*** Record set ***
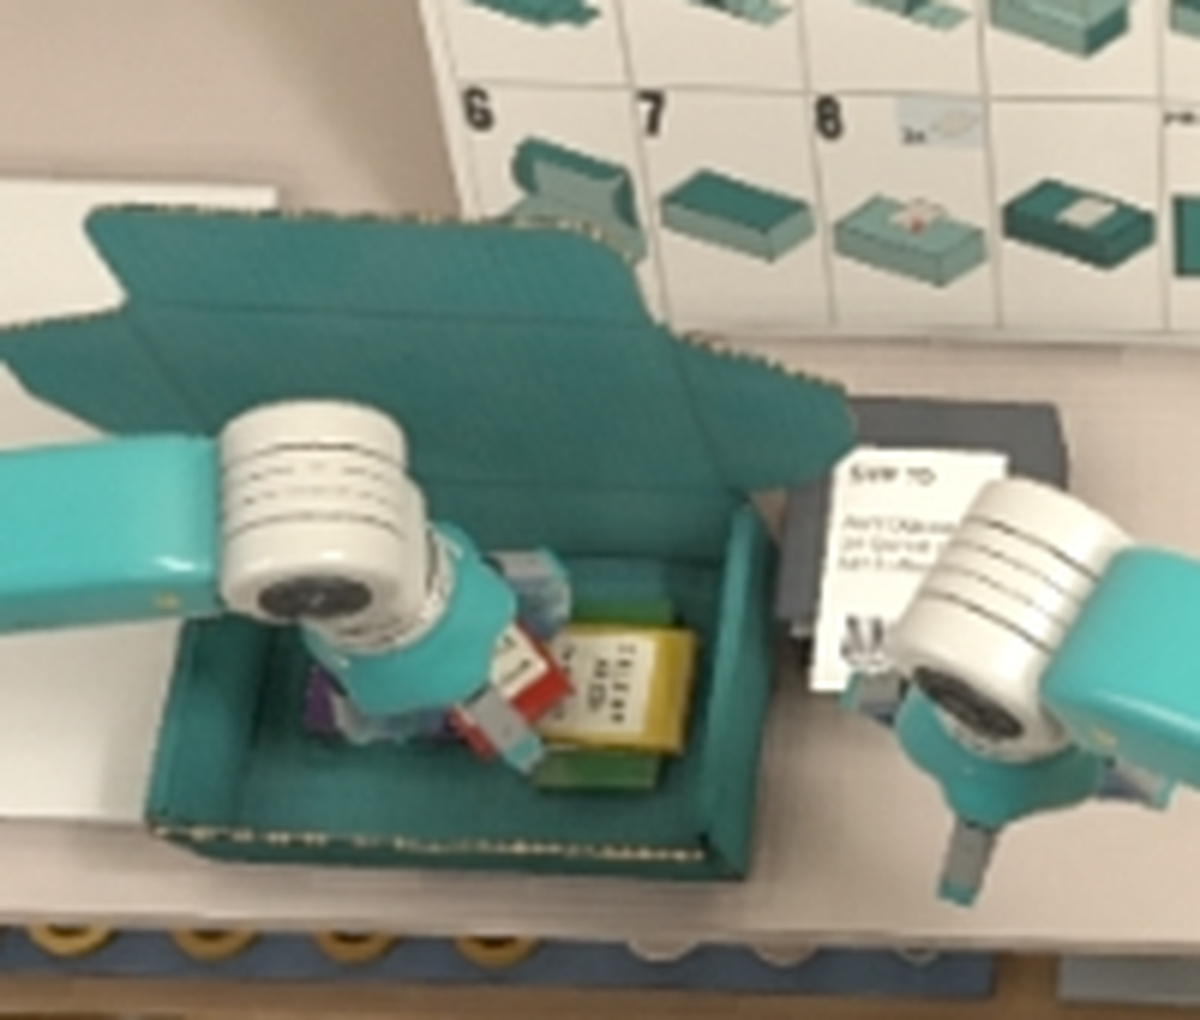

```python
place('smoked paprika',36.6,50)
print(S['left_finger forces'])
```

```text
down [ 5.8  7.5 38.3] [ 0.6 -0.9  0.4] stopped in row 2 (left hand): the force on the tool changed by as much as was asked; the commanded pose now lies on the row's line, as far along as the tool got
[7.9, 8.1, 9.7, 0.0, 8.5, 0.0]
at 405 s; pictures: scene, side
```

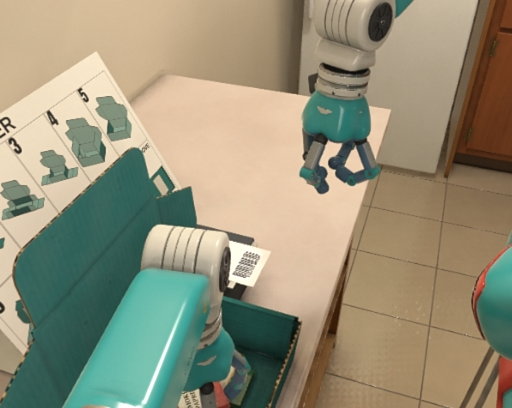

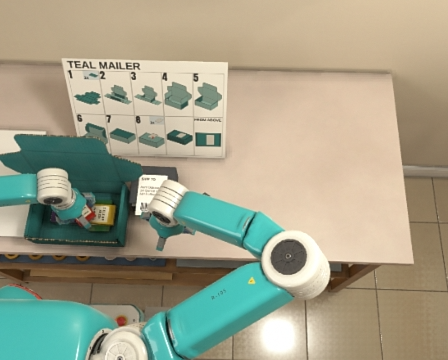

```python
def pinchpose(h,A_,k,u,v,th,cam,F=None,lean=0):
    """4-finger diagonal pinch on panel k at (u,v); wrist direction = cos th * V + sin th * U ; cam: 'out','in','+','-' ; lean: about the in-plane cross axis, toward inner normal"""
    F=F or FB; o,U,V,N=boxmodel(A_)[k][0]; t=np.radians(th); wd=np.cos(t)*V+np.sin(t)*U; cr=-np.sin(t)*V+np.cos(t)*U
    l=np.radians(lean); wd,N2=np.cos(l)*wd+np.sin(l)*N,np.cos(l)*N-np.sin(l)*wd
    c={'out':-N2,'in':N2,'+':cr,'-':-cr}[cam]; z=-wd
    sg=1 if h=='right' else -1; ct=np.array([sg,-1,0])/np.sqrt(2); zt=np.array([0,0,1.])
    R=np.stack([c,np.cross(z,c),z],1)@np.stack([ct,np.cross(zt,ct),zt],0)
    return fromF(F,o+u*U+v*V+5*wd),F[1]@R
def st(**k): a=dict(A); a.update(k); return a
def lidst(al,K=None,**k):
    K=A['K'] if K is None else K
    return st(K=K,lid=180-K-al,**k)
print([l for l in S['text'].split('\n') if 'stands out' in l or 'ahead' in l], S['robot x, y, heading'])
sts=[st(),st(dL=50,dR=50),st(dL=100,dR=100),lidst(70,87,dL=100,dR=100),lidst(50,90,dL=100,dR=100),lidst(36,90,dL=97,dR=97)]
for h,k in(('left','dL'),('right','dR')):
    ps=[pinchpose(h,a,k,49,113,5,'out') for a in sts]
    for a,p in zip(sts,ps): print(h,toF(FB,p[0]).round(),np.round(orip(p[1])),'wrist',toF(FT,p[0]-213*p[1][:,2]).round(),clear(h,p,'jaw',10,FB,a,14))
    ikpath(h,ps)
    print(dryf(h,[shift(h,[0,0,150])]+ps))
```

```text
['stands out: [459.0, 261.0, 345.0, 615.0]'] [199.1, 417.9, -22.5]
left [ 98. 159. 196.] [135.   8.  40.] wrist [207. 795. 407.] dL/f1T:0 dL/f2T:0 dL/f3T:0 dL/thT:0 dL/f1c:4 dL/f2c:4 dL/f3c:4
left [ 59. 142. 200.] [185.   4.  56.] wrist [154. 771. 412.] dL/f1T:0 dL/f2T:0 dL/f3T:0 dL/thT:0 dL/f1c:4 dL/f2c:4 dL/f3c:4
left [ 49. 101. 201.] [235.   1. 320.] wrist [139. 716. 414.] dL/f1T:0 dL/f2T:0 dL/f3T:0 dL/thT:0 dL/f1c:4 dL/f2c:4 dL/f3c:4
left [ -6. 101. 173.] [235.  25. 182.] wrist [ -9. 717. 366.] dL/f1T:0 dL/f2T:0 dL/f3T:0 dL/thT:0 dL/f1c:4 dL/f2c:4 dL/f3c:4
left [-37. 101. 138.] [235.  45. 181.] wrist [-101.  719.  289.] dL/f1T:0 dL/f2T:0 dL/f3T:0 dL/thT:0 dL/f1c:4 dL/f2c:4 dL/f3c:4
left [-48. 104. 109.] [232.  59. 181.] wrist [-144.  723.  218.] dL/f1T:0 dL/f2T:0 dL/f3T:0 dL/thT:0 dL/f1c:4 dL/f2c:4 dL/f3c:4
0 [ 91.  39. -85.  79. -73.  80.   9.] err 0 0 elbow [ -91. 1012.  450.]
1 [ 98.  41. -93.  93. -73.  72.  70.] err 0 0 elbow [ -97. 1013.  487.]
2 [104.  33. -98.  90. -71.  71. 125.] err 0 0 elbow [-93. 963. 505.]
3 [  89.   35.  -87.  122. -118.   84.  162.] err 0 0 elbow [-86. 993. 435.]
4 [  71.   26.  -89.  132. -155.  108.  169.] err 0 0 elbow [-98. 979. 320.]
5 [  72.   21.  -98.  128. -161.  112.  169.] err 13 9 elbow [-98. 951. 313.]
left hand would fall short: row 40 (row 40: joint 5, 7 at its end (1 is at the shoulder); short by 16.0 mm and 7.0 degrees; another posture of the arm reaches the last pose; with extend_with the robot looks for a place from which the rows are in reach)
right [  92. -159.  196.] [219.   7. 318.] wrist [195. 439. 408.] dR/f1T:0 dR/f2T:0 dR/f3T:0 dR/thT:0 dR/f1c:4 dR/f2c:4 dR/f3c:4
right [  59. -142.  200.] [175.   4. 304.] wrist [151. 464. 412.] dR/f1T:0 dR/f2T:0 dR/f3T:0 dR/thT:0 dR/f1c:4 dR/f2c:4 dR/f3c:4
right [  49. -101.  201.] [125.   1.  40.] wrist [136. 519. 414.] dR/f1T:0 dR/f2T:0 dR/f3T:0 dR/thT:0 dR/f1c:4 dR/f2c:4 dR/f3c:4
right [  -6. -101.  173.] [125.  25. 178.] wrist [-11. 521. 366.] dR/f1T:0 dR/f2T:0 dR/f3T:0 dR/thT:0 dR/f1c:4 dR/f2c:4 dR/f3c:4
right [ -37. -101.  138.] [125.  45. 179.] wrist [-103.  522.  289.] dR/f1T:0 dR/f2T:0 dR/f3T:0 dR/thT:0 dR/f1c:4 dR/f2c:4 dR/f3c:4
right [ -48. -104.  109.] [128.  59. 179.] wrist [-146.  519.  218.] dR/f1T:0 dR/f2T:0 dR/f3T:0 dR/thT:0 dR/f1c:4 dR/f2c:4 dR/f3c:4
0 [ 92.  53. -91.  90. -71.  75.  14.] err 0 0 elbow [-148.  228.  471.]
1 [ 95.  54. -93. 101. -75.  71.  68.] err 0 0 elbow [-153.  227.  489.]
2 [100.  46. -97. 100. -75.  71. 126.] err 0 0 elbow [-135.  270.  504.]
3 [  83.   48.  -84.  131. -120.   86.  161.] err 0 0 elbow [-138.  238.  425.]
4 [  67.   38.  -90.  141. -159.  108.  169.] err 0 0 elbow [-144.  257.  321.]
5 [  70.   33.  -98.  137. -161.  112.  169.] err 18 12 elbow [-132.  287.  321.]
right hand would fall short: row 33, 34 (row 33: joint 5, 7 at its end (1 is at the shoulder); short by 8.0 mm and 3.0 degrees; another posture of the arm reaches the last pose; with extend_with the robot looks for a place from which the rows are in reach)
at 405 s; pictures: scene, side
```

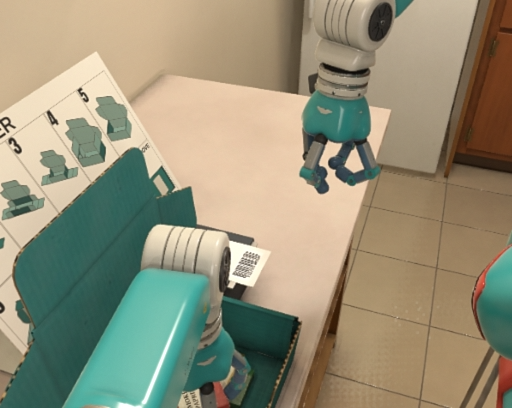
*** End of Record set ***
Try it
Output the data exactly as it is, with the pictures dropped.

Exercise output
```python
place('smoked paprika',36.6,50)
print(S['left_finger forces'])
```

```text
down [ 5.8  7.5 38.3] [ 0.6 -0.9  0.4] stopped in row 2 (left hand): the force on the tool changed by as much as was asked; the commanded pose now lies on the row's line, as far along as the tool got
[7.9, 8.1, 9.7, 0.0, 8.5, 0.0]
at 405 s; pictures: scene, side
```



```python
def pinchpose(h,A_,k,u,v,th,cam,F=None,lean=0):
    """4-finger diagonal pinch on panel k at (u,v); wrist direction = cos th * V + sin th * U ; cam: 'out','in','+','-' ; lean: about the in-plane cross axis, toward inner normal"""
    F=F or FB; o,U,V,N=boxmodel(A_)[k][0]; t=np.radians(th); wd=np.cos(t)*V+np.sin(t)*U; cr=-np.sin(t)*V+np.cos(t)*U
    l=np.radians(lean); wd,N2=np.cos(l)*wd+np.sin(l)*N,np.cos(l)*N-np.sin(l)*wd
    c={'out':-N2,'in':N2,'+':cr,'-':-cr}[cam]; z=-wd
    sg=1 if h=='right' else -1; ct=np.array([sg,-1,0])/np.sqrt(2); zt=np.array([0,0,1.])
    R=np.stack([c,np.cross(z,c),z],1)@np.stack([ct,np.cross(zt,ct),zt],0)
    return fromF(F,o+u*U+v*V+5*wd),F[1]@R
def st(**k): a=dict(A); a.update(k); return a
def lidst(al,K=None,**k):
    K=A['K'] if K is None else K
    return st(K=K,lid=180-K-al,**k)
print([l for l in S['text'].split('\n') if 'stands out' in l or 'ahead' in l], S['robot x, y, heading'])
sts=[st(),st(dL=50,dR=50),st(dL=100,dR=100),lidst(70,87,dL=100,dR=100),lidst(50,90,dL=100,dR=100),lidst(36,90,dL=97,dR=97)]
for h,k in(('left','dL'),('right','dR')):
    ps=[pinchpose(h,a,k,49,113,5,'out') for a in sts]
    for a,p in zip(sts,ps): print(h,toF(FB,p[0]).round(),np.round(orip(p[1])),'wrist',toF(FT,p[0]-213*p[1][:,2]).round(),clear(h,p,'jaw',10,FB,a,14))
    ikpath(h,ps)
    print(dryf(h,[shift(h,[0,0,150])]+ps))
```

```text
['stands out: [459.0, 261.0, 345.0, 615.0]'] [199.1, 417.9, -22.5]
left [ 98. 159. 196.] [135.   8.  40.] wrist [207. 795. 407.] dL/f1T:0 dL/f2T:0 dL/f3T:0 dL/thT:0 dL/f1c:4 dL/f2c:4 dL/f3c:4
left [ 59. 142. 200.] [185.   4.  56.] wrist [154. 771. 412.] dL/f1T:0 dL/f2T:0 dL/f3T:0 dL/thT:0 dL/f1c:4 dL/f2c:4 dL/f3c:4
left [ 49. 101. 201.] [235.   1. 320.] wrist [139. 716. 414.] dL/f1T:0 dL/f2T:0 dL/f3T:0 dL/thT:0 dL/f1c:4 dL/f2c:4 dL/f3c:4
left [ -6. 101. 173.] [235.  25. 182.] wrist [ -9. 717. 366.] dL/f1T:0 dL/f2T:0 dL/f3T:0 dL/thT:0 dL/f1c:4 dL/f2c:4 dL/f3c:4
left [-37. 101. 138.] [235.  45. 181.] wrist [-101.  719.  289.] dL/f1T:0 dL/f2T:0 dL/f3T:0 dL/thT:0 dL/f1c:4 dL/f2c:4 dL/f3c:4
left [-48. 104. 109.] [232.  59. 181.] wrist [-144.  723.  218.] dL/f1T:0 dL/f2T:0 dL/f3T:0 dL/thT:0 dL/f1c:4 dL/f2c:4 dL/f3c:4
0 [ 91.  39. -85.  79. -73.  80.   9.] err 0 0 elbow [ -91. 1012.  450.]
1 [ 98.  41. -93.  93. -73.  72.  70.] err 0 0 elbow [ -97. 1013.  487.]
2 [104.  33. -98.  90. -71.  71. 125.] err 0 0 elbow [-93. 963. 505.]
3 [  89.   35.  -87.  122. -118.   84.  162.] err 0 0 elbow [-86. 993. 435.]
4 [  71.   26.  -89.  132. -155.  108.  169.] err 0 0 elbow [-98. 979. 320.]
5 [  72.   21.  -98.  128. -161.  112.  169.] err 13 9 elbow [-98. 951. 313.]
left hand would fall short: row 40 (row 40: joint 5, 7 at its end (1 is at the shoulder); short by 16.0 mm and 7.0 degrees; another posture of the arm reaches the last pose; with extend_with the robot looks for a place from which the rows are in reach)
right [  92. -159.  196.] [219.   7. 318.] wrist [195. 439. 408.] dR/f1T:0 dR/f2T:0 dR/f3T:0 dR/thT:0 dR/f1c:4 dR/f2c:4 dR/f3c:4
right [  59. -142.  200.] [175.   4. 304.] wrist [151. 464. 412.] dR/f1T:0 dR/f2T:0 dR/f3T:0 dR/thT:0 dR/f1c:4 dR/f2c:4 dR/f3c:4
right [  49. -101.  201.] [125.   1.  40.] wrist [136. 519. 414.] dR/f1T:0 dR/f2T:0 dR/f3T:0 dR/thT:0 dR/f1c:4 dR/f2c:4 dR/f3c:4
right [  -6. -101.  173.] [125.  25. 178.] wrist [-11. 521. 366.] dR/f1T:0 dR/f2T:0 dR/f3T:0 dR/thT:0 dR/f1c:4 dR/f2c:4 dR/f3c:4
right [ -37. -101.  138.] [125.  45. 179.] wrist [-103.  522.  289.] dR/f1T:0 dR/f2T:0 dR/f3T:0 dR/thT:0 dR/f1c:4 dR/f2c:4 dR/f3c:4
right [ -48. -104.  109.] [128.  59. 179.] wrist [-146.  519.  218.] dR/f1T:0 dR/f2T:0 dR/f3T:0 dR/thT:0 dR/f1c:4 dR/f2c:4 dR/f3c:4
0 [ 92.  53. -91.  90. -71.  75.  14.] err 0 0 elbow [-148.  228.  471.]
1 [ 95.  54. -93. 101. -75.  71.  68.] err 0 0 elbow [-153.  227.  489.]
2 [100.  46. -97. 100. -75.  71. 126.] err 0 0 elbow [-135.  270.  504.]
3 [  83.   48.  -84.  131. -120.   86.  161.] err 0 0 elbow [-138.  238.  425.]
4 [  67.   38.  -90.  141. -159.  108.  169.] err 0 0 elbow [-144.  257.  321.]
5 [  70.   33.  -98.  137. -161.  112.  169.] err 18 12 elbow [-132.  287.  321.]
right hand would fall short: row 33, 34 (row 33: joint 5, 7 at its end (1 is at the shoulder); short by 8.0 mm and 3.0 degrees; another posture of the arm reaches the last pose; with extend_with the robot looks for a place from which the rows are in reach)
at 405 s; pictures: scene, side
```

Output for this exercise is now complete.